Lauderdale County District Attorney Chris Connolly claims she also withdrew $90,000 in cash out of a series of bank accounts.
April 29 at 5.21am: Vicky checks out of a Quality Inn in Florence, Alabama.
8.47am: Transport Van 5 leaves the Lauderdale County jail with seven inmates escorted by two deputies
8.56am: Transport Van 2 leaves the jail with five inmates also escorted by two deputies
9.20am: Assistant Director Vicky White tells a deputy to prepare inmate Casey White for transport to courthouse. Deputy removes White from his cell, takes him to booking and handcuffs him and shackles his legs.
9.41am: Vicky leaves detention center with Casey and they head to the courthouse for a ‘mental health evaluation’. She tells the booking officer that she is the only deputy available who is firearm-certified and that she’s dropping him off to other deputies at the courthouse. Vicky says she’s then going to Med Plus for a personal appointment.
9.49am: Surveillance video shows Vicky’s police cruiser parked at the nearby Florence Square shopping center parking lot eight minutes after leaving the jail. ‘There was not enough time for them to even attempt to try to come to the courthouse,’ Sheriff Rick Singleton said.
11.34am: A Florence Police Department officer spots her cruiser.
3.30pm: Booking officer reports to administration that they’ve been trying to contact Vicky to check on her, and that her phone is going directly to voice mail.
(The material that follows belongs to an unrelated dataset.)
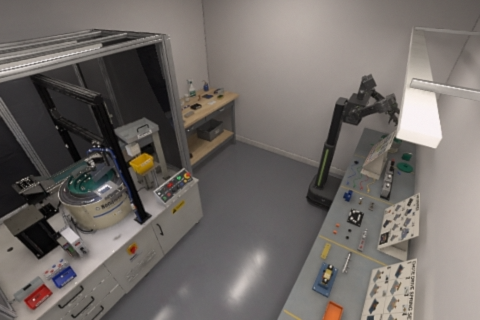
The officer also says that Casey was not returned to the detention center with other inmates.
Approximately 11pm: College Grove, Tennessee, resident Jackie Adams finds Vicky’s SUV – with tinted windows and no tags – abandoned by her home. She reports the vehicle to the Williamson County Sheriff’s Office, which has it towed.
May 1: US Marshals offer a $10,000 bounty – later increased to $25,000 – for Casey
May 3: US Marshals issue a warrant for Vicky, charging her with permitting or facilitating escape in the first degree in connection with capital murder
May 6: Tennessee cops discover the impounded SUV belonged to Vicky, spurring a force of US Marshals, Williamson County Sheriff’s Officers, and SWAT members to circle back to Adams’s property.
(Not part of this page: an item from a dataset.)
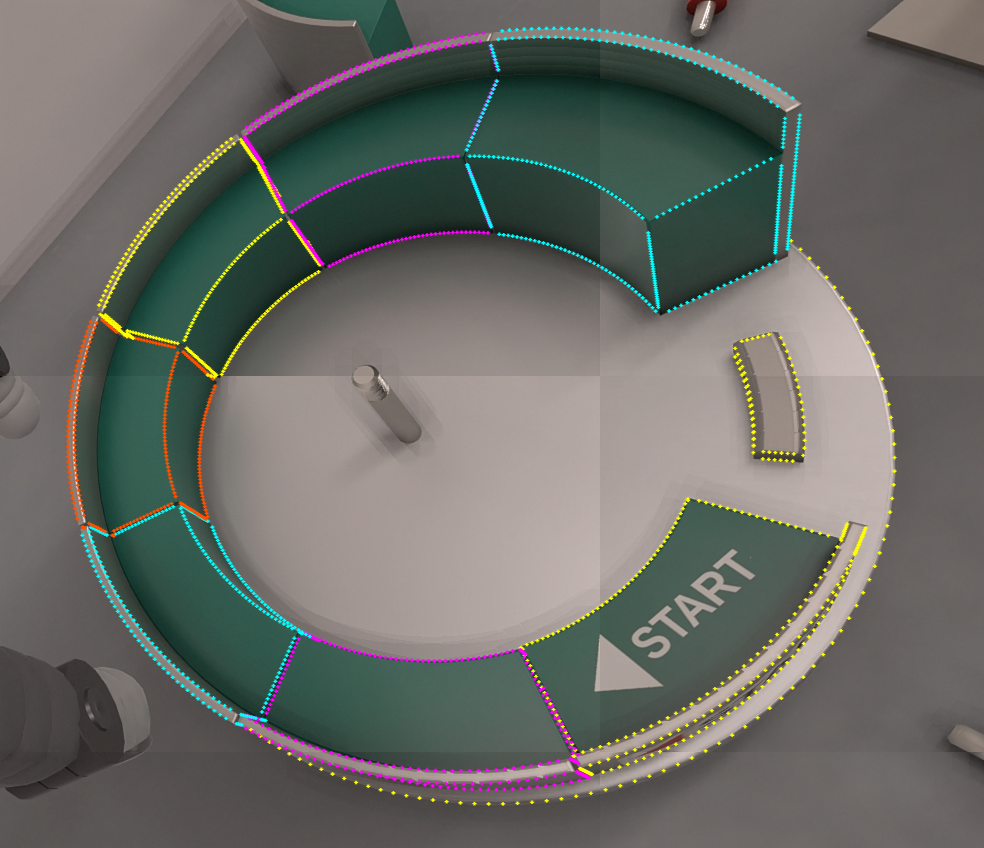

Drones and helicopters descended on Adams’s home – where they remained for hours and into the evening.
2.15pm: The Williamson County Sheriff’s Office tweets ‘there is NO sign the two are still in our area.’
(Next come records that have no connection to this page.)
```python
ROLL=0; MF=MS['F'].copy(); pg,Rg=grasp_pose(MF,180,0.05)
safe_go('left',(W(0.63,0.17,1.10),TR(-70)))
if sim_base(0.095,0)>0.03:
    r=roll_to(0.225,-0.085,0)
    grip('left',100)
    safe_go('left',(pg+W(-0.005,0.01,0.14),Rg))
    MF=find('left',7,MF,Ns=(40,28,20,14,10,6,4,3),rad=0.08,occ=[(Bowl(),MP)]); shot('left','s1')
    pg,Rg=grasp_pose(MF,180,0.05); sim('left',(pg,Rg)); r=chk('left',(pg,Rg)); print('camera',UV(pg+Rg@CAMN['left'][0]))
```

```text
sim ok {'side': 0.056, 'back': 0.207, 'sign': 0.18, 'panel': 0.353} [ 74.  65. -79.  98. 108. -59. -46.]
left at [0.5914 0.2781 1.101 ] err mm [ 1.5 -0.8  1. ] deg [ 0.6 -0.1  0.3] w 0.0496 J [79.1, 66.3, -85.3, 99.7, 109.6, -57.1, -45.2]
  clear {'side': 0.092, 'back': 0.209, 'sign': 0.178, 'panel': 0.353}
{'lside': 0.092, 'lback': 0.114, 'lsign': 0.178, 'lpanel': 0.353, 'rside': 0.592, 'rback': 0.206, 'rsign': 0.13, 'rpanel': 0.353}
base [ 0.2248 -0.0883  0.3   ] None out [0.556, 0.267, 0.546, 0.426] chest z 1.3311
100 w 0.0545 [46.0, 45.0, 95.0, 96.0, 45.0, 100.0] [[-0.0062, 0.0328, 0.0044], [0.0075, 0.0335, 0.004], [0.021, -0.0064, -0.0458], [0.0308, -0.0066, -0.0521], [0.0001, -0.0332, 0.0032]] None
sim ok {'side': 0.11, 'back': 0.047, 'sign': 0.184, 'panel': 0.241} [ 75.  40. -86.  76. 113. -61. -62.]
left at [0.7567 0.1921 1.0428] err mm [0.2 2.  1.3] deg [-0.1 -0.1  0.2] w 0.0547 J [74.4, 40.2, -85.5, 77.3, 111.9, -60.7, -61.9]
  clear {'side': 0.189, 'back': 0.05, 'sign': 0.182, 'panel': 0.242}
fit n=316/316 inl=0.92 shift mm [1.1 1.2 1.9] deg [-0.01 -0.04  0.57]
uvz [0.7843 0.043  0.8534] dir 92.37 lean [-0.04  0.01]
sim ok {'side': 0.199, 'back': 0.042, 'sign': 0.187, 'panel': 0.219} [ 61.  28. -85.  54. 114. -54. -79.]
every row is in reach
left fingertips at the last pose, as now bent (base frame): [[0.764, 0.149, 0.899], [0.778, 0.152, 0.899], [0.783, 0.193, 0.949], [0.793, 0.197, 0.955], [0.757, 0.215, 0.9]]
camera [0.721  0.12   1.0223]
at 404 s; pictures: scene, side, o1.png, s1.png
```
May 7: Connolly reveals investigators’ theory that Vicky is rolling Casey, dressed as a woman, around in a wheelchair. Officials also suspect Vicky might be disguising herself as an elderly woman with a grey wig.
May 9: US Marshals search for the couple in Evansville, Indiana, after authorities locate a vehicle that had been reported stolen in the area of Tennessee where Vicky’s SUV was abandoned.
The couple is then caught after a brief car chase in Evansville. Casey White surrenders. Vicky White is taken to the hospital where she dies from a self-inflicted gunshot wound.